Surrogacy may be undertaken for a wide variety of reasons, but it holds out a hope for women who couldn't otherwise become mothers
I was fascinated by the Cutting Edge documentary on surrogacy this week.
What struck me as most interesting was how different the surrogate mothers were. One waif-lile single mother was clearly lonely, and having a pregnancy, and therefore a relationship with the parents-to-be, gave her a focus in her life. She found parting with her new baby quite traumatic, but as soon as she'd done it, she was looking for a new couple wanting a child, so that it wouldn't just be her on her own with her kids again. But another was a well-tatooed, happily married American mother, who'd had two of her own and seven for other people and was clearly happy to just have them, give them away and never see them again.
The most interesting woman was perhaps the one who was 44, clearly extremely single, and who had had seven children over the years, using her own eggs and donor sperm. She had a houseful of cats and said she'd never wanted kids of her own (though she stayed in touch with all the children), nor had she had a sexual relationship since she was 20. Her friend Kim Cotton (Britain's first paid-for surrogate) advised that what she really needed was a relationship with a man rather than to have yet another baby, but having spent the past 18 years of her life either pregnant or trying to get pregnant, pregnancy was her life and she was afraid that she wouldn't know what to do with herself without it.
It would seem that for some women, the physical process of pregnancy is curiously addictive - the feeling of another being growing inside you, the intensely intimate communication.
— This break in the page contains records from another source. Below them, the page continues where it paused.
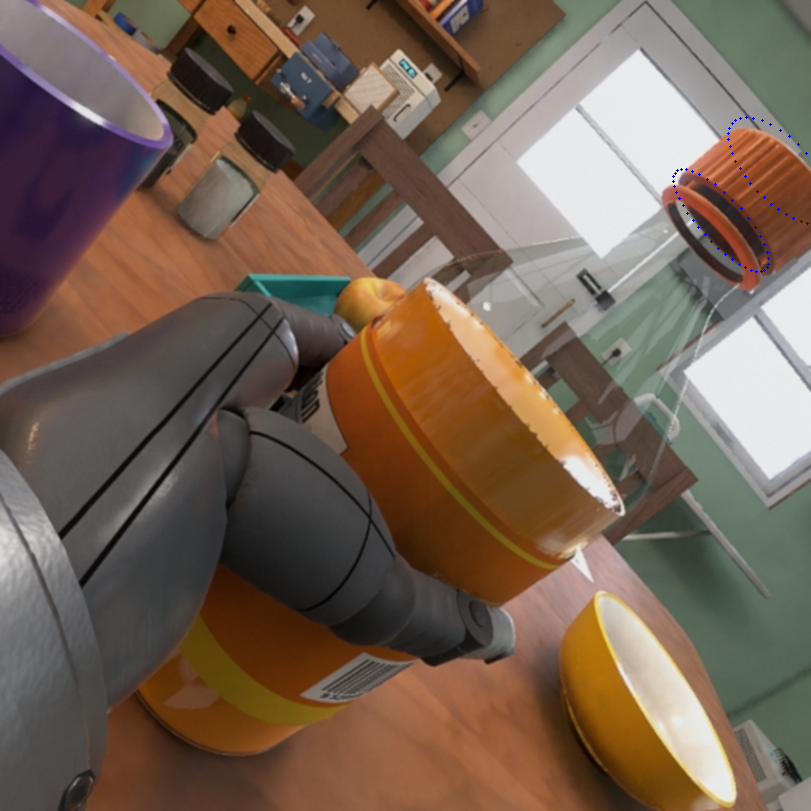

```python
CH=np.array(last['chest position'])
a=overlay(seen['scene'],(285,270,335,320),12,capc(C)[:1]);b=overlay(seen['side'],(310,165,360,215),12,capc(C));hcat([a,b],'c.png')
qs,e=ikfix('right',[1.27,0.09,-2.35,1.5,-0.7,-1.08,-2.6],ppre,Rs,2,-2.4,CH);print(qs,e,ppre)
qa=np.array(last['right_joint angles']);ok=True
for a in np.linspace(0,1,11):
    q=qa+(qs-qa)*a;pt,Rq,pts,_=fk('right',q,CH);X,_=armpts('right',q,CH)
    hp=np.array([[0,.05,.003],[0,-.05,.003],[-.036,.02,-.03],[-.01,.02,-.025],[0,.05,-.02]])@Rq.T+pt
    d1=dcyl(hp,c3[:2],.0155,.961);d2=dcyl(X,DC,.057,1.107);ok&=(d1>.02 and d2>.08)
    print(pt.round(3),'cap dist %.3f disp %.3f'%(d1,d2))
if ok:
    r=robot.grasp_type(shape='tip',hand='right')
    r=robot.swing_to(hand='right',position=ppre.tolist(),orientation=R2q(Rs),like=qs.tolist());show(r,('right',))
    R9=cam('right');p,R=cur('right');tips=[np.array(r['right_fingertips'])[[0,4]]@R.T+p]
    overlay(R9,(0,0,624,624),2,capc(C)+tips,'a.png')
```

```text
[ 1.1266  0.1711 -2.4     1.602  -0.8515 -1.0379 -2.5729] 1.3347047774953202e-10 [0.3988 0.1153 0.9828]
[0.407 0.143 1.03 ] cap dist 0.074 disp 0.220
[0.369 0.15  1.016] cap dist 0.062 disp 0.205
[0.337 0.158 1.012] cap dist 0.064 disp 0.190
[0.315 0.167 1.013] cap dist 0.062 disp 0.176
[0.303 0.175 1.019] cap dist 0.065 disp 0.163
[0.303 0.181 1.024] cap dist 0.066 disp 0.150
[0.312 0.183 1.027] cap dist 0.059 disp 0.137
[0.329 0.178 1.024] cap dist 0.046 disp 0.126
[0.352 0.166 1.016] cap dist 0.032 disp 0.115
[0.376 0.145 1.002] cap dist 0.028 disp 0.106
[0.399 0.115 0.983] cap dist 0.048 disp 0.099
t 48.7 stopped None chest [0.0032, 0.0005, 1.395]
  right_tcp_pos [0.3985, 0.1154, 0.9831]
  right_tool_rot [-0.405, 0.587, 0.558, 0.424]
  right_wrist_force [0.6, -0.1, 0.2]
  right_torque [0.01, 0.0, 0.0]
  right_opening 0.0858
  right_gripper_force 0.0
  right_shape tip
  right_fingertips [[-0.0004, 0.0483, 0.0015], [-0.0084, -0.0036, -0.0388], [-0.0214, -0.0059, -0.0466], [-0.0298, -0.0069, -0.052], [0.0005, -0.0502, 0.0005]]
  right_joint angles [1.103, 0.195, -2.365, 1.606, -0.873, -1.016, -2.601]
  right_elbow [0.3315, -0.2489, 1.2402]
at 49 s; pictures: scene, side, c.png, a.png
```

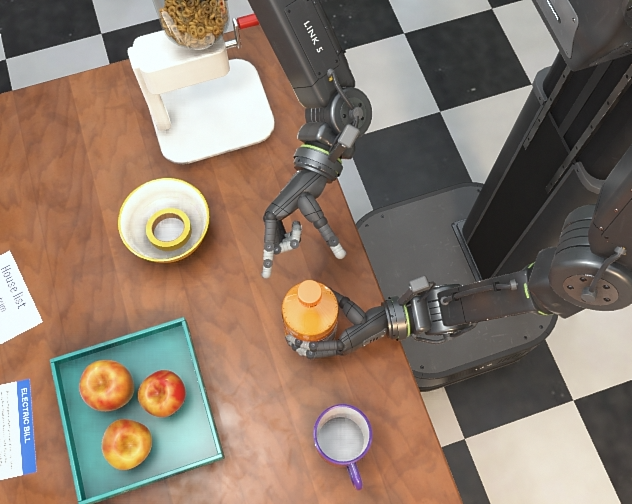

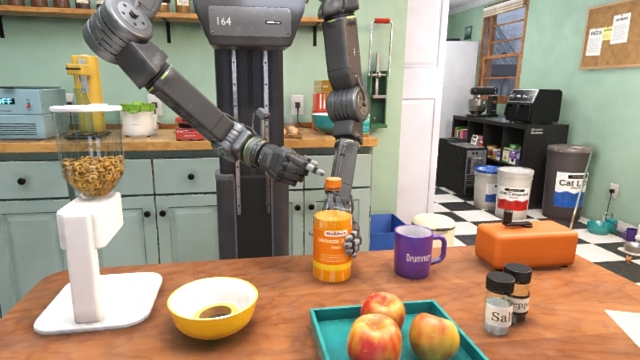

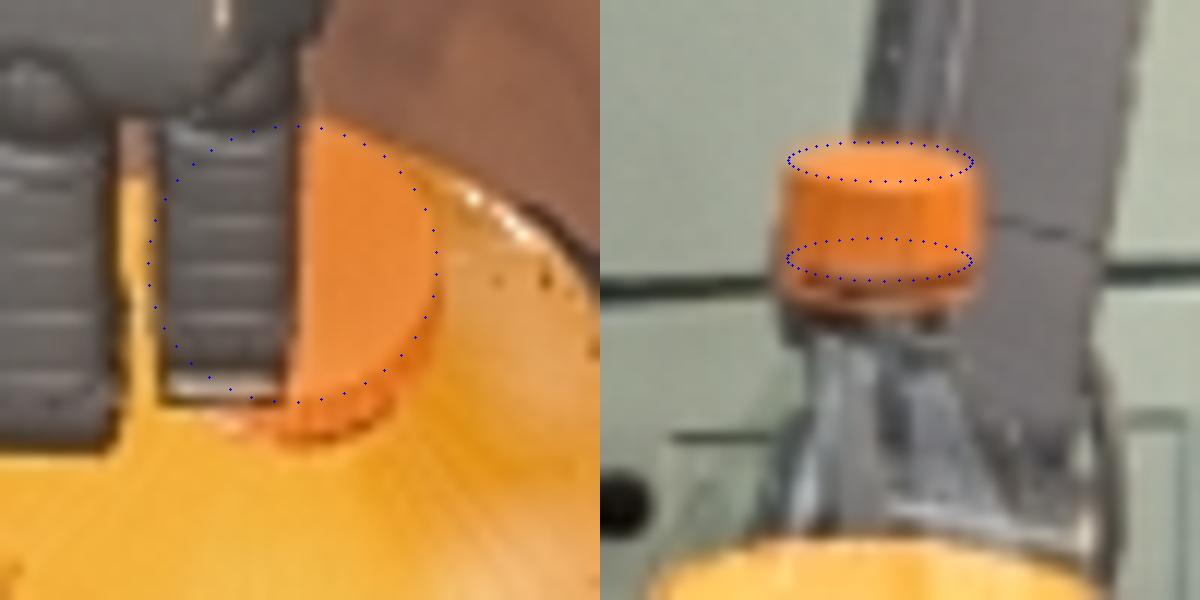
The woman above also had hearing aids in both ears, so I would guess that her communications with the outside world might also be problematic - perhaps another reason for the continuous pregnancies.
Overall, it was a very heartening programme to see because, for whatever reasons it's undertaken, surrogacy gives a lifeline to women who can't become parents any other way (like my friend N, who had cervical cancer at 17 and whose sister instantly volunteered to have her children for her). The adoptive mothers had suffered terrible traumas - miscarriages, chemotherapy, hysterectomies and many other things that had destroyed their hopes of motherhood - it makes the £10,000 or £20,000 given to a surrogate seem a small price to pay for a stake in the future.